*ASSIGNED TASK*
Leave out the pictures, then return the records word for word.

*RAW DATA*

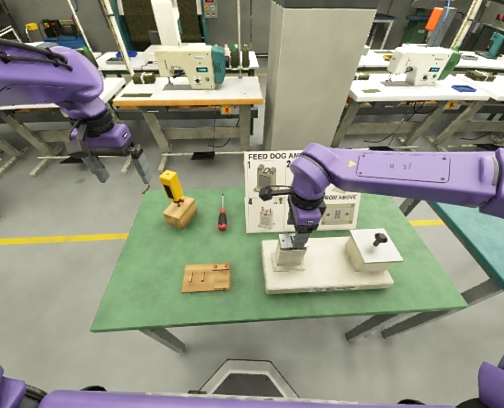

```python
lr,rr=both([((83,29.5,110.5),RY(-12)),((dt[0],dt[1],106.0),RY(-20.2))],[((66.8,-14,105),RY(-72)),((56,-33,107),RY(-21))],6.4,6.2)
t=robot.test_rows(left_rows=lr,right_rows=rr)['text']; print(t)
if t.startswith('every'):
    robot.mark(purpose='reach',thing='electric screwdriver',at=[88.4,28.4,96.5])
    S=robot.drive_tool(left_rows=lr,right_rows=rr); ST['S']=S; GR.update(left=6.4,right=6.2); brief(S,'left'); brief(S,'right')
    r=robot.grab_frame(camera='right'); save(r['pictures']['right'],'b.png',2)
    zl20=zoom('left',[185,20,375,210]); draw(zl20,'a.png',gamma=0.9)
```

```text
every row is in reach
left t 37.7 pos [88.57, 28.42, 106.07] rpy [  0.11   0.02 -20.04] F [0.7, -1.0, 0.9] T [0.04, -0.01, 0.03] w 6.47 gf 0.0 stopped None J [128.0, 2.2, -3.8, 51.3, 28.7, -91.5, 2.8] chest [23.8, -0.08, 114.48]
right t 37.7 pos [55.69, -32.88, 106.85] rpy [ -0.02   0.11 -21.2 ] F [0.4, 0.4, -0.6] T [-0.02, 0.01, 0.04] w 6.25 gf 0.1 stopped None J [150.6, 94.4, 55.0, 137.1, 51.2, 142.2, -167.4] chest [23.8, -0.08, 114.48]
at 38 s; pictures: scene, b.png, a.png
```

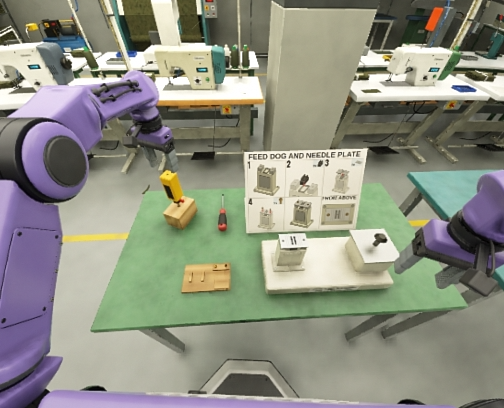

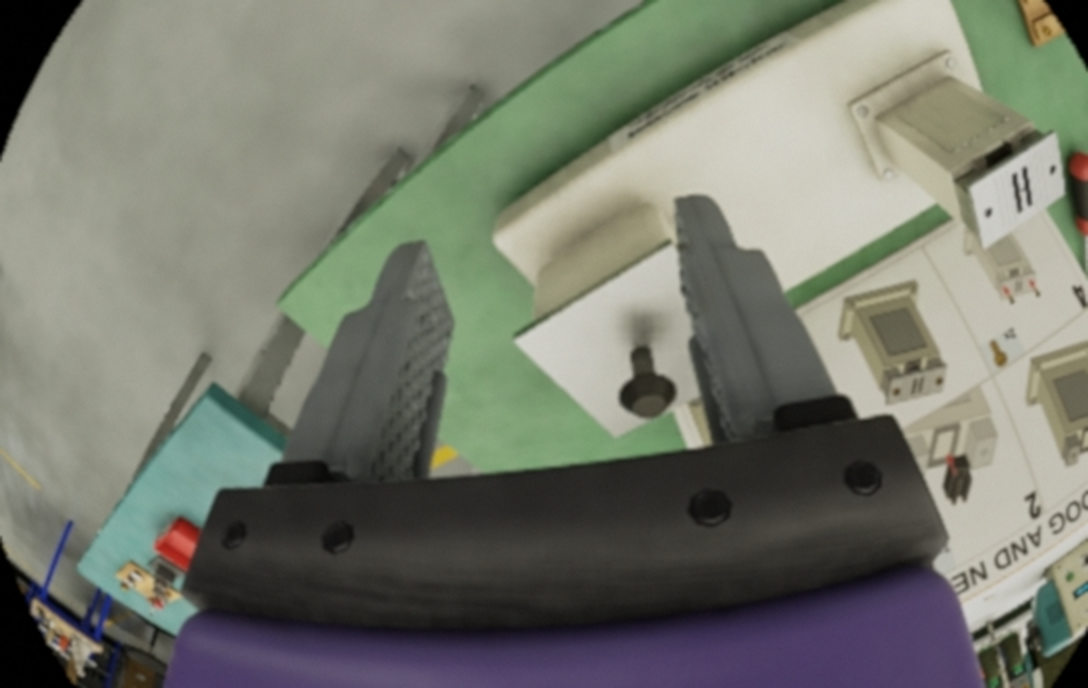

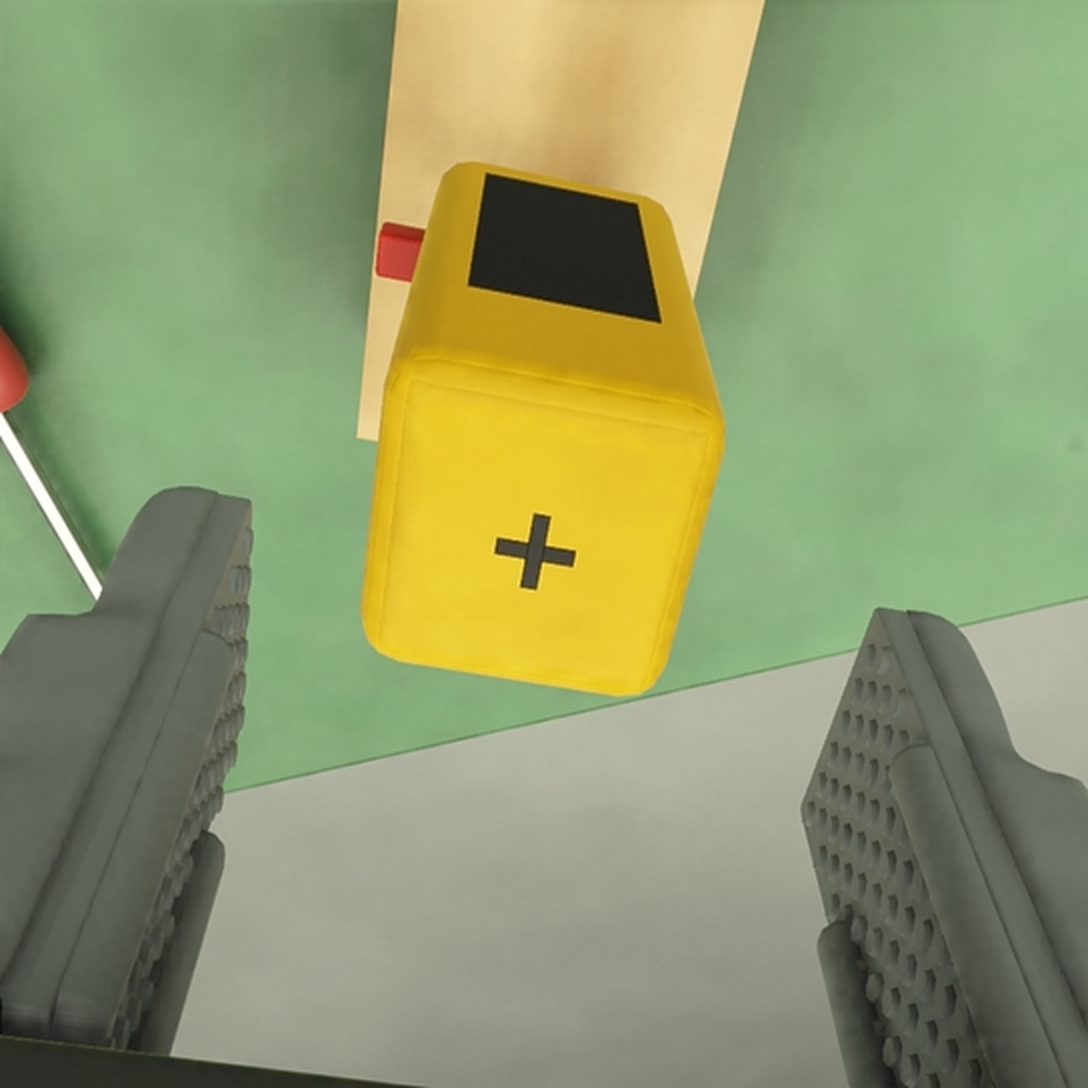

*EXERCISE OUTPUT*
```python
lr,rr=both([((83,29.5,110.5),RY(-12)),((dt[0],dt[1],106.0),RY(-20.2))],[((66.8,-14,105),RY(-72)),((56,-33,107),RY(-21))],6.4,6.2)
t=robot.test_rows(left_rows=lr,right_rows=rr)['text']; print(t)
if t.startswith('every'):
    robot.mark(purpose='reach',thing='electric screwdriver',at=[88.4,28.4,96.5])
    S=robot.drive_tool(left_rows=lr,right_rows=rr); ST['S']=S; GR.update(left=6.4,right=6.2); brief(S,'left'); brief(S,'right')
    r=robot.grab_frame(camera='right'); save(r['pictures']['right'],'b.png',2)
    zl20=zoom('left',[185,20,375,210]); draw(zl20,'a.png',gamma=0.9)
```

```text
every row is in reach
left t 37.7 pos [88.57, 28.42, 106.07] rpy [  0.11   0.02 -20.04] F [0.7, -1.0, 0.9] T [0.04, -0.01, 0.03] w 6.47 gf 0.0 stopped None J [128.0, 2.2, -3.8, 51.3, 28.7, -91.5, 2.8] chest [23.8, -0.08, 114.48]
right t 37.7 pos [55.69, -32.88, 106.85] rpy [ -0.02   0.11 -21.2 ] F [0.4, 0.4, -0.6] T [-0.02, 0.01, 0.04] w 6.25 gf 0.1 stopped None J [150.6, 94.4, 55.0, 137.1, 51.2, 142.2, -167.4] chest [23.8, -0.08, 114.48]
at 38 s; pictures: scene, b.png, a.png
```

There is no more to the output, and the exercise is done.